Photo: Drafthouse Films
John Dies at the End
Don Coscarelli's whiling dervish adaptation of the hit novel by David Wong is just as hallucinogenic and hilarious as you'd expect, and turned out to be one of the horror master's finest achievements.
Photo: Magnet Releasing
Kill List
Ben Wheatley's disquieting horror thriller, about a hitman who discovers disturbing connections between his latest targets, helped catapult the filmmaker to upper echelons of modern horror filmmakers.
Photo: IFC Midnight
Oculus
A multigenerational story of a family torn apart by, of all things, a haunted mirror. Oculus is an ambitious and impressive supernatural thriller from Mike Flanagan, another filmmaker who became one of the biggest names in the genre after making a big splash at SXSW.
Photo: Relativity Media
Pontypool
The English-language has been infected with a deadly virus, and a radio shock jock is stuck in his station dealing with the fallout.
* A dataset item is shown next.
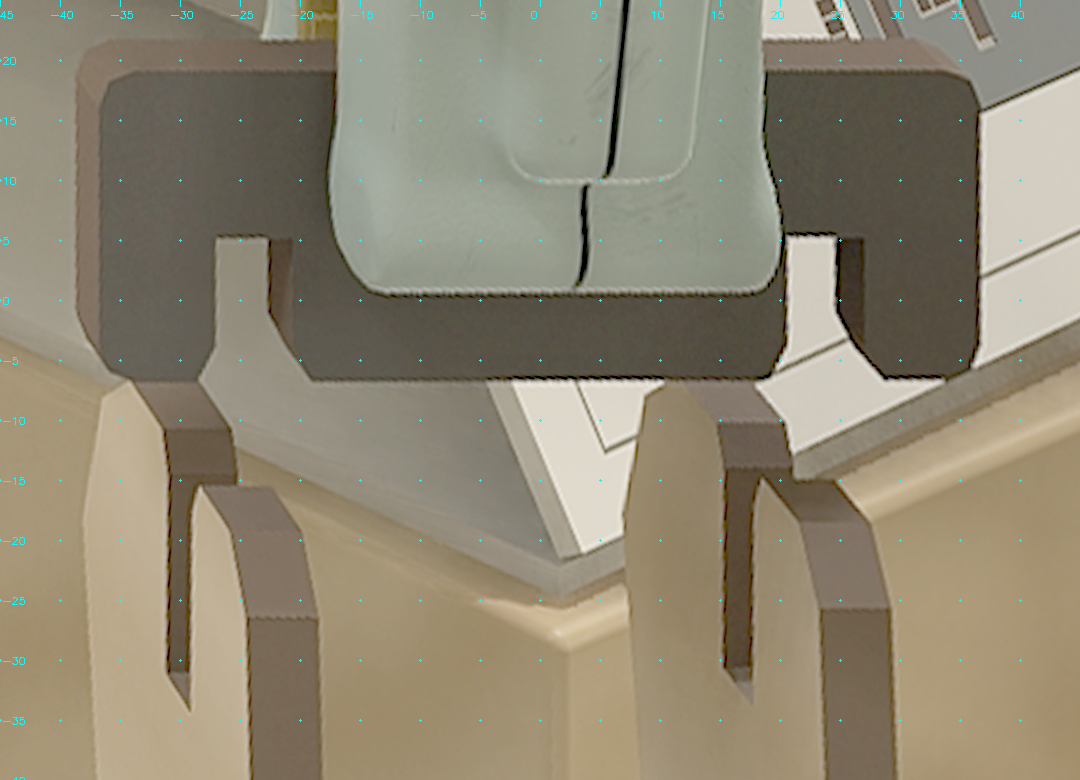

A strange and marvelous horror concept helped turn Pontypool into a cult favorite.
Photo: Maple Pictures
A Serbian Film
A Serbian Film helped develop its reputation as one of the most disgusting motion pictures ever made at SXSW. Maybe it's great art, maybe it's just despicable, but either way it's notorious.
Photo: Contra Film
Sinister
Before he directed Doctor Strange , Scott Derrickson impressed audiences at SXSW with this intelligent and creepy supernatural thriller about a true crime author who moves his family into a house where the previous tenants were murdered under mysterious circumstances.
Photo: Summit Entertainment
Slither
Guardians of the Galaxy director James Gunn also got a huge boost from SXSW, where his directorial debut Slither earned raves from the horror community. It's a humorously grotesque motion picture about space slugs that mutate the denizens of a charming small town.
Photo: Universal Pictures
Tucker & Dale vs. Evil
Alan Tudyk and Tyler Labine star as innocent rednecks who are attacked in their own cabin by racist yuppie kids (who assumed the lovable "Tucker and Dale" were going to kill them). Eli Craig's brilliant satire is one of the best and funniest horror comedies of the decade.
Photo: Magnet Releasing
Under the Shadow
It's bad enough that Shideh is trapped in her apartment by war, sexism and stifling Iranian laws, but now she's might also have a djinn in there too. Babak Anvari's critically-acclaimed supernatural drama is a very scary film and damning social commentary.
Photo: Vertical Entertainment
V/H/S
An ambitious found footage anthology film, full of scary stories told from the point of view of the victims' or the killers' cameras. V/H/S was a bit of a mixed bag but was such a novelty, and had such great highlights, that it spawned a whole franchise.
Photo: Magnet Releasing
You're Next
Adam Wingard and Simon Barrett's home invasion thriller subverted audience expectations and became such a huge hit on the festival circuit that fans were a little surprised that it didn't become a blockbuster. Still, You're Next remains one of the most acclaimed horror movies of the decade and it has an absolutely rabid fanbase.